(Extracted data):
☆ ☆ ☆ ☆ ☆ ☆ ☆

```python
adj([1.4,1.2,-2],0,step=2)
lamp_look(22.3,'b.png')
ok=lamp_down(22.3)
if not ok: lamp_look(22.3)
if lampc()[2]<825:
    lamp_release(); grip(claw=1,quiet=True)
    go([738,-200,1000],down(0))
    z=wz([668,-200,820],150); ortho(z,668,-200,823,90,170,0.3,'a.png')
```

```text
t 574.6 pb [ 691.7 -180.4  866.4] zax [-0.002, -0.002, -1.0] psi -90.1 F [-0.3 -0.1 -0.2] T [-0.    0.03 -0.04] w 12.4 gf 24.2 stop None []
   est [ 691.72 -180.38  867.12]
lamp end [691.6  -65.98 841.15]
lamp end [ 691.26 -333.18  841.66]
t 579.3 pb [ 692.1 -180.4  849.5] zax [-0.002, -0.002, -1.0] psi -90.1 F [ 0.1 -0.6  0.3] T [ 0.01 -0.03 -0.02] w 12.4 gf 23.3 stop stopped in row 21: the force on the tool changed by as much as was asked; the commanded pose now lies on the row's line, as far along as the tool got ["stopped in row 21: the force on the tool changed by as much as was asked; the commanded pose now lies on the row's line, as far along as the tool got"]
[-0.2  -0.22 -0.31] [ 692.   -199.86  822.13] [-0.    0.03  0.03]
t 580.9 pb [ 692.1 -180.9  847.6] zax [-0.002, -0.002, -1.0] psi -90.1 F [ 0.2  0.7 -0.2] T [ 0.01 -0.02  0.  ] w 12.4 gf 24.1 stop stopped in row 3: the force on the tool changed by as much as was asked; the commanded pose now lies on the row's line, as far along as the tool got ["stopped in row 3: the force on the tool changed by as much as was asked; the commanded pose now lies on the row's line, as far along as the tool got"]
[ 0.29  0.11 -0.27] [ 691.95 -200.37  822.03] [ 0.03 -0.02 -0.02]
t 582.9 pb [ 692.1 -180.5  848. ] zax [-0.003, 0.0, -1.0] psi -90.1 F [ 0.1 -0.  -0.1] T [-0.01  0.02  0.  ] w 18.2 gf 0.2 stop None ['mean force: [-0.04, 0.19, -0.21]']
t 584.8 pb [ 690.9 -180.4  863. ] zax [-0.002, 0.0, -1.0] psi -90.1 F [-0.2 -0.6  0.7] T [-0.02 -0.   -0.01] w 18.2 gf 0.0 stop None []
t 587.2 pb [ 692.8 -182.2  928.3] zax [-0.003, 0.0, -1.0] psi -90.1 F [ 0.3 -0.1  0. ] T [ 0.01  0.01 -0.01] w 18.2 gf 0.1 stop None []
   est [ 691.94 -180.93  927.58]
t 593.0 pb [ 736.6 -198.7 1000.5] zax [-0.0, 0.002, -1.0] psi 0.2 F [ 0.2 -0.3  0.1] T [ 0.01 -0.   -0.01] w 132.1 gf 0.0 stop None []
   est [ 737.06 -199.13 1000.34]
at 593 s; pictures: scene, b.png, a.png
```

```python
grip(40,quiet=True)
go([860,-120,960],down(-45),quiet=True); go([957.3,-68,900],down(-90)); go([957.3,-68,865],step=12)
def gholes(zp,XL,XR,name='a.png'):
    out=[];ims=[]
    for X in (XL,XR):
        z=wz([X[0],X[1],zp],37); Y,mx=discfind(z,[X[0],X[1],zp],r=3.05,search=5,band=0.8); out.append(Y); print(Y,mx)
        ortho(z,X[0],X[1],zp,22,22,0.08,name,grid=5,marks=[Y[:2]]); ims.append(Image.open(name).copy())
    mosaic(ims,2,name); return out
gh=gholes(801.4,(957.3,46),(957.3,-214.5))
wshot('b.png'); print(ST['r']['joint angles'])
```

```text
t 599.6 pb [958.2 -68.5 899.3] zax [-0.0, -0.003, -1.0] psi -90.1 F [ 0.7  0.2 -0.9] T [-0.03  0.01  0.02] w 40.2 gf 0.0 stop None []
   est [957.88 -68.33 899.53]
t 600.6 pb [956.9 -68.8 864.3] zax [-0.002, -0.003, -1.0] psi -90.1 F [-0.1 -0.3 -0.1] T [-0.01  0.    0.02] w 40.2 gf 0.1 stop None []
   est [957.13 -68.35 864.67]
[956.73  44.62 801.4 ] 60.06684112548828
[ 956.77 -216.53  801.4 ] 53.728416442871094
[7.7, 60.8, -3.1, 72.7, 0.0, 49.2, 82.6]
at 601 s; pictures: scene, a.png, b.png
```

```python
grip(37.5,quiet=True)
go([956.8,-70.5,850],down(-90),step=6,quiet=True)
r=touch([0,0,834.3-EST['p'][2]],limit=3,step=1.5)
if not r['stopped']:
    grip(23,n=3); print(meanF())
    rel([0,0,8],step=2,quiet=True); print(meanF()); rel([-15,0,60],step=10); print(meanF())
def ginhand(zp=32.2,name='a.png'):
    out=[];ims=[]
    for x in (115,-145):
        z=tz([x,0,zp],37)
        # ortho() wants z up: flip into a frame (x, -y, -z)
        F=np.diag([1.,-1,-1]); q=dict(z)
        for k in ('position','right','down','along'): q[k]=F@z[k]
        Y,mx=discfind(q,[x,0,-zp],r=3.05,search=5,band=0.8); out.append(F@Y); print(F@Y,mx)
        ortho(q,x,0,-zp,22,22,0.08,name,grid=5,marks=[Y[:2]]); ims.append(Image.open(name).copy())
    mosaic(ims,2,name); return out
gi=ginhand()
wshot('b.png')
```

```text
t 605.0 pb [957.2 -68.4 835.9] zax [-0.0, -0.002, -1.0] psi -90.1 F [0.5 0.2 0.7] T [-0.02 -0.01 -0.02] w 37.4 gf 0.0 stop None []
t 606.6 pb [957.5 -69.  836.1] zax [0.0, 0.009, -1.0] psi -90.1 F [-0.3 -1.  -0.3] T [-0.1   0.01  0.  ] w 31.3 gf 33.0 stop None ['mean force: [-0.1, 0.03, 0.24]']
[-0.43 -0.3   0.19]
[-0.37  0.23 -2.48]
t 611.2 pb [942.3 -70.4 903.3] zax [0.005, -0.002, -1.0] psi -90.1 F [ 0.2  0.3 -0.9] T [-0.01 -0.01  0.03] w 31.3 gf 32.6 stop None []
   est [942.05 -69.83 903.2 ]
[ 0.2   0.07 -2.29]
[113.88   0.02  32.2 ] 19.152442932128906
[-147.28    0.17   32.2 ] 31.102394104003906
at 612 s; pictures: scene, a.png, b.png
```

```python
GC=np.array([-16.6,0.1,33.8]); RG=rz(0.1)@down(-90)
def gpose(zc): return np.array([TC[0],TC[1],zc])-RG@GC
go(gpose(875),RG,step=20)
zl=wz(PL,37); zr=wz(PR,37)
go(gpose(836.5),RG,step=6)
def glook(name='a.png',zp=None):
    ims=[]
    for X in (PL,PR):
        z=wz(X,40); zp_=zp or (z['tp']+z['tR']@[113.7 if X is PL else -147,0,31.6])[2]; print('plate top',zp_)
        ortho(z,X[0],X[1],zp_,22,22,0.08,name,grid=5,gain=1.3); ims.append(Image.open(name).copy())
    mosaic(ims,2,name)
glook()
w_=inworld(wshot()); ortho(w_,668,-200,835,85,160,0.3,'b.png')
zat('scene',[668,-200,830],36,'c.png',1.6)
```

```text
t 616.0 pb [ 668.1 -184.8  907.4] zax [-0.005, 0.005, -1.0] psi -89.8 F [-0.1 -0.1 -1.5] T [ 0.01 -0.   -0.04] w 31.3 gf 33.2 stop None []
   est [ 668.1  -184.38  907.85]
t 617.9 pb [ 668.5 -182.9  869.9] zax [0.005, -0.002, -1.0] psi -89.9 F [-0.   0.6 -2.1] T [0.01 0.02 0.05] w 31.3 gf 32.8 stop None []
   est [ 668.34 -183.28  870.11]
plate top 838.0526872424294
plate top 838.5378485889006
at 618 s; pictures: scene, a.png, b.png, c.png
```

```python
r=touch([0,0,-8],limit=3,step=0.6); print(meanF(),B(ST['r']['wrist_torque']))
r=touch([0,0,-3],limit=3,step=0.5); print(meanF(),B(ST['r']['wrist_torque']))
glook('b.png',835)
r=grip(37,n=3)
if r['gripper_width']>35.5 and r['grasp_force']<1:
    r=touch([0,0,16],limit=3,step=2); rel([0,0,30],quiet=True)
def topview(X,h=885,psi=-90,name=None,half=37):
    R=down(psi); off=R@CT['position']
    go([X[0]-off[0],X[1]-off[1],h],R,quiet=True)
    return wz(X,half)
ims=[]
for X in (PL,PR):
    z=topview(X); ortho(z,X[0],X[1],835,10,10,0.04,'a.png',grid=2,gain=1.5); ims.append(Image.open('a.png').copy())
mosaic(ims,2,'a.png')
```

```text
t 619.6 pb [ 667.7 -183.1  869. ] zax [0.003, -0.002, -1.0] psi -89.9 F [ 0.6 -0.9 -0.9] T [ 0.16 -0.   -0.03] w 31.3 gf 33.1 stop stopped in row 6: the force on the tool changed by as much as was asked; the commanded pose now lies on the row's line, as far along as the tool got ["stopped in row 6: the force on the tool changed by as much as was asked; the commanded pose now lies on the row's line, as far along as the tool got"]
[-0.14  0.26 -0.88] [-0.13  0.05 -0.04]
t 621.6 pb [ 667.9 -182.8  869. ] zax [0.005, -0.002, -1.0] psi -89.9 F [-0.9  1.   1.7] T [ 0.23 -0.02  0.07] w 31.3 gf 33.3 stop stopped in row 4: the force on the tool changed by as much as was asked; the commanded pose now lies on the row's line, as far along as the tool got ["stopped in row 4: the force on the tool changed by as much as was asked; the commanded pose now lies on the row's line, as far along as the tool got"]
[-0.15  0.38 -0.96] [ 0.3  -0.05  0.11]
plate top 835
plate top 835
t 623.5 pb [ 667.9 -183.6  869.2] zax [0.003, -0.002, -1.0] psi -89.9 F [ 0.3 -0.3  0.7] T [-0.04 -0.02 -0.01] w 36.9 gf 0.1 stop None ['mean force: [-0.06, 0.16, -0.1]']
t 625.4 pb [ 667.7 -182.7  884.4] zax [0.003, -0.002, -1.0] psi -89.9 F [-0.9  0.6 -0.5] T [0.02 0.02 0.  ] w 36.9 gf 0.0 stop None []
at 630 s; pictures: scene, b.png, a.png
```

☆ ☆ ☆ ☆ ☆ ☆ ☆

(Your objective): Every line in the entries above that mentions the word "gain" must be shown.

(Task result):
        ortho(z,X[0],X[1],zp_,22,22,0.08,name,grid=5,gain=1.3); ims.append(Image.open(name).copy())
    z=topview(X); ortho(z,X[0],X[1],835,10,10,0.04,'a.png',grid=2,gain=1.5); ims.append(Image.open('a.png').copy())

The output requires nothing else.